O+A creates a neighbourhood in an office tower for Yelp’s HQ in San Francisco.
When urban review website Yelp outgrew its San Francisco HQ, it wanted to transfer the “collegiate spirit of Sillicon Valley’ to its new premises in a classic financial district high-rise.
Interior design firm O+A was drafted in to develop the concept of a vertical campus – a self-contained community stacked on multiple floors. Denise Cherry, O+A’s director of design, explains that there were concerns that the loss of visual connectivity would hinder cross-pollinatation between groups. The design challenge was to create an environment that would facilitate a group dynamic and encourage the 1200 staff members to interact despite the vertical divides.
O+A’s solution was to ensure that each floor contained a unique breakout area that would be used by the whole company, not just staff whose workstations occupied that level. A coffee shop was installed on the 8th floor, manned by a rotating team of baristas from local coffee companies such as Blue Bottle and Sightglass. A breakout room with window seats was placed on the 5th floor, and semi-private pods for “chess or chatting” on the 11th.

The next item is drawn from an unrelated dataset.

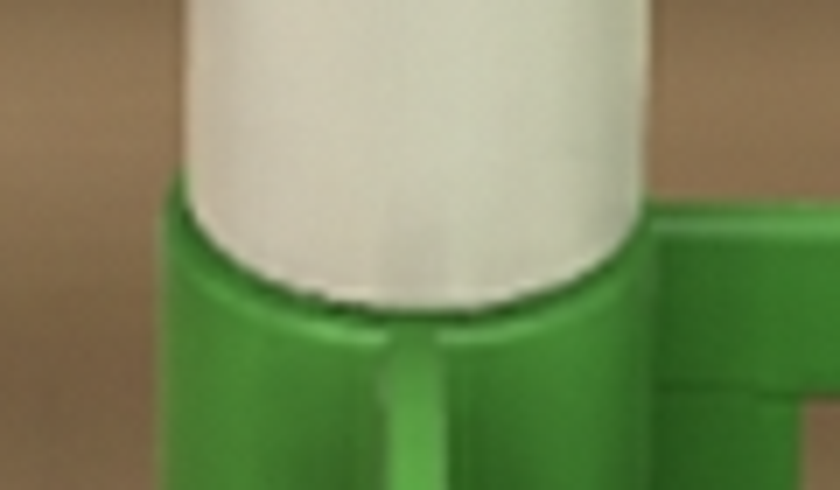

The main gathering place was positioned centrally – on a vertical axis, at least – on the 9th floor. To ensure the area is worthy of a trip up or down in the elevator, O+A envisaged the reception as a general store or a “modern pop-up improvisation on Yelp’s place in the new world of commercial entrepreneurship”. It takes cues from an earlier era of commerce, with a vintage cash register, sweets in jars for guests and gold-leaf signage painted on a window.
Reiterating this nod to the past, the designers reclaimed the old doors with fluted or frosted panels from the offices that originally occupied the space. And, the coffee shop juxtaposes state-of-the-art artisan hot beverage facilities with exposed brick walls and lighting suspended from individually hand-woven rope fixtures, which was custom-made by Robert Lewis Studio.
“We wanted to find materials that were authentic and natural – that truly played to the history of the building,” says Cherry. “Our design really became about honoring the building itself. It’s such a unique, beautiful Art Deco building; it felt inappropriate to slather electric colors on the walls.”
The graphics used throughout the building simulate the mismatch of styles on handbills posted in an urban alleyway. They are grafted on top of each other to symbolise the wider Yelp community, which operates in over 150 cities, the multitude of voices and opinions brought together through Yelp.
Cherry offers her two cents on the evolution of TMT office designs in San Francisco, explaining that start-up offices used to be “somewhat juvenile”, valuing amenities over design.
“However, I think that in the last few years, a lot of technology companies are moving away from that; people in general have a deeper understanding of the necessity of design now than previously and that extends to office design,” she says.
“You have started to see spaces that use materiality and texture in addition to color; that start to think about how space can reflect culture and brand – it’s become less about ‘what are my free snacks?’ and more about ‘how can my space be reflective of my people?’ Yelp is a great example of this.”